His whisper in her ear was the voice of all her fears—and she knew that somehow it was also the voice of her fate and of her doom. She heard the rest of her life hiss away through the phone line like a nest of snakes surrounding her.
"Lydia, I can do any fucking thing I want and you can't do shit. You got that? You useless fuck. I'll be out of here tomorrow, and maybe I'll take him with me and maybe I won't. You want to make trouble about my being here? Who's to say I was here? Your word against mine. Robert's not going to say. The kid's not going to say. He told on me once and he knows where that got him. Don't you, Robert? Don't you, you miserable little cocksucker!"
She heard a muffled moan.
She slammed the phone down on the receiver. Coffee spilled across the rim of her mug.
"Stay here," she said. "Wait for Duggan's call. Or no—try calling him back. Tell him I'm on my way up there. If you can't reach him try the police again."
"What ...?"
"He's going to do something. Maybe he already has. I don't know. I'm going to stop him."
She ran up the stairs to her bedroom and flung open the closet door. She pushed away boots and shoes along the upper shelf until she found the cardboard shoe box with the Smith & Wesson Ladysmith .38 inside and the box of shells. She opened the cylinder and saw it was loaded. She put the shells in her pocket and ran back downstairs again and she was at the door and had it open before Cindy stopped her.
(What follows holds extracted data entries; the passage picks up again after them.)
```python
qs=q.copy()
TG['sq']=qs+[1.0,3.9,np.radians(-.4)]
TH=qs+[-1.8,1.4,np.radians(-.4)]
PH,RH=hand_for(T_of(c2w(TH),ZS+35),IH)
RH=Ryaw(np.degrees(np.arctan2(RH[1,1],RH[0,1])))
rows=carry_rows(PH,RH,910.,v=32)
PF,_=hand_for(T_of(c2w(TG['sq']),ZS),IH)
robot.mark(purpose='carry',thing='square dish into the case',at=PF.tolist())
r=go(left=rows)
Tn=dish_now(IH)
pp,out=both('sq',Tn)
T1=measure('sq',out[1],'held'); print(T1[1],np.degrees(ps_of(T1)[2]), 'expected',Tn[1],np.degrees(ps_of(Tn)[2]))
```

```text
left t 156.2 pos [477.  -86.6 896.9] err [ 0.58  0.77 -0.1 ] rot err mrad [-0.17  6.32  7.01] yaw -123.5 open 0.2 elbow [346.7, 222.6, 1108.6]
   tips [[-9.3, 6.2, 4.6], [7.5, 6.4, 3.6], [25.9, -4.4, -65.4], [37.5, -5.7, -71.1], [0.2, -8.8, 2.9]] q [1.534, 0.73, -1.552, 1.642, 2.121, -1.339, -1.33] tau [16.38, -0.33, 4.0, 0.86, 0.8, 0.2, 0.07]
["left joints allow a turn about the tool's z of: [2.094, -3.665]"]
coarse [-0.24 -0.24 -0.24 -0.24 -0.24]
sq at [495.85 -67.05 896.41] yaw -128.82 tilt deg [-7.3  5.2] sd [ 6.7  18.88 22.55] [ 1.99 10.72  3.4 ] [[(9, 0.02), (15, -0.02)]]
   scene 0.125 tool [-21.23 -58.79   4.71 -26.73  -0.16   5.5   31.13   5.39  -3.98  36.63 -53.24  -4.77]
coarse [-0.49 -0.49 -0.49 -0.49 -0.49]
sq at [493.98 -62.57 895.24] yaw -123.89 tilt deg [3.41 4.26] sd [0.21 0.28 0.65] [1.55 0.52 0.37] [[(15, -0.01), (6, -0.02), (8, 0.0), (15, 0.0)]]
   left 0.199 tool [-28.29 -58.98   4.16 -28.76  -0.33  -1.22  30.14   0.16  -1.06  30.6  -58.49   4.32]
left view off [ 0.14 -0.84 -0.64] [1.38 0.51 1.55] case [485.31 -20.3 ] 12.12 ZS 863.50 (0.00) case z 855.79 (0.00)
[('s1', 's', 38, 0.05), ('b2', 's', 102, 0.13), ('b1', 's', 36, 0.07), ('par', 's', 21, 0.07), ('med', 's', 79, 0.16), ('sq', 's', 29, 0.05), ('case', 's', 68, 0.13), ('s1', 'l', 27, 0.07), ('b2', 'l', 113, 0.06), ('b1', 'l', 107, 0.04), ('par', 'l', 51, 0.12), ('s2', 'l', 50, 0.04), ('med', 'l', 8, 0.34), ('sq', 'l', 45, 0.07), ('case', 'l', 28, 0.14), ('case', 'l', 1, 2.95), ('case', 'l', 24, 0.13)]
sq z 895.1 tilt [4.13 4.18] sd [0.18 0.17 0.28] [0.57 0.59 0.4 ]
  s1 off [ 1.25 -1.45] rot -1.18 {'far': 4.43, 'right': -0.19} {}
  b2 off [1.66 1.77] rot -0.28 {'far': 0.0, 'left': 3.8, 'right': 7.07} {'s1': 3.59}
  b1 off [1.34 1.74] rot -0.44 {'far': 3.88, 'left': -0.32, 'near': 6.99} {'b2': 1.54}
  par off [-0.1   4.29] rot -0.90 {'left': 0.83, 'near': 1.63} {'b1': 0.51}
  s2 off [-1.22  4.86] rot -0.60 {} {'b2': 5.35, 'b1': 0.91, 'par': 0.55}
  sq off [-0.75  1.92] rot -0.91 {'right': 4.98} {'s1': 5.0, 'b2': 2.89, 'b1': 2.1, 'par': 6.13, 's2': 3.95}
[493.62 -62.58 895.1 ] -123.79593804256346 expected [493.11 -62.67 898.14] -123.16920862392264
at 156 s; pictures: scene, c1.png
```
"Liddy, let me try the police again before you ..."
"No! Goddamn it, I've gone by the book all the way on this! I've tried everything. The courts aren't protecting him, Cindy! The police aren't protecting him. If the law won't help me get Robert away from that goddamn son of a bitch once and for all then I'll damn well do it myself!"
"At least let me ..."
"What would you do if you were me, Cyn? Let him spend another night getting raped? Let him go off and disappear with him for a couple of weeks so he can go on getting raped maybe every night? Stay by the phone, Cyn. See if you can reach Duggan. Goddamn it, I'm going for my son."
Thirty-six
Visitation, Part Six
Robert crouched tight to the bed board and watched his father move back and forth from one side of the bed to the other. Four pillows were spread out in front of him like sandbags—soft ammunition, but all he had if his father should try to come at him again.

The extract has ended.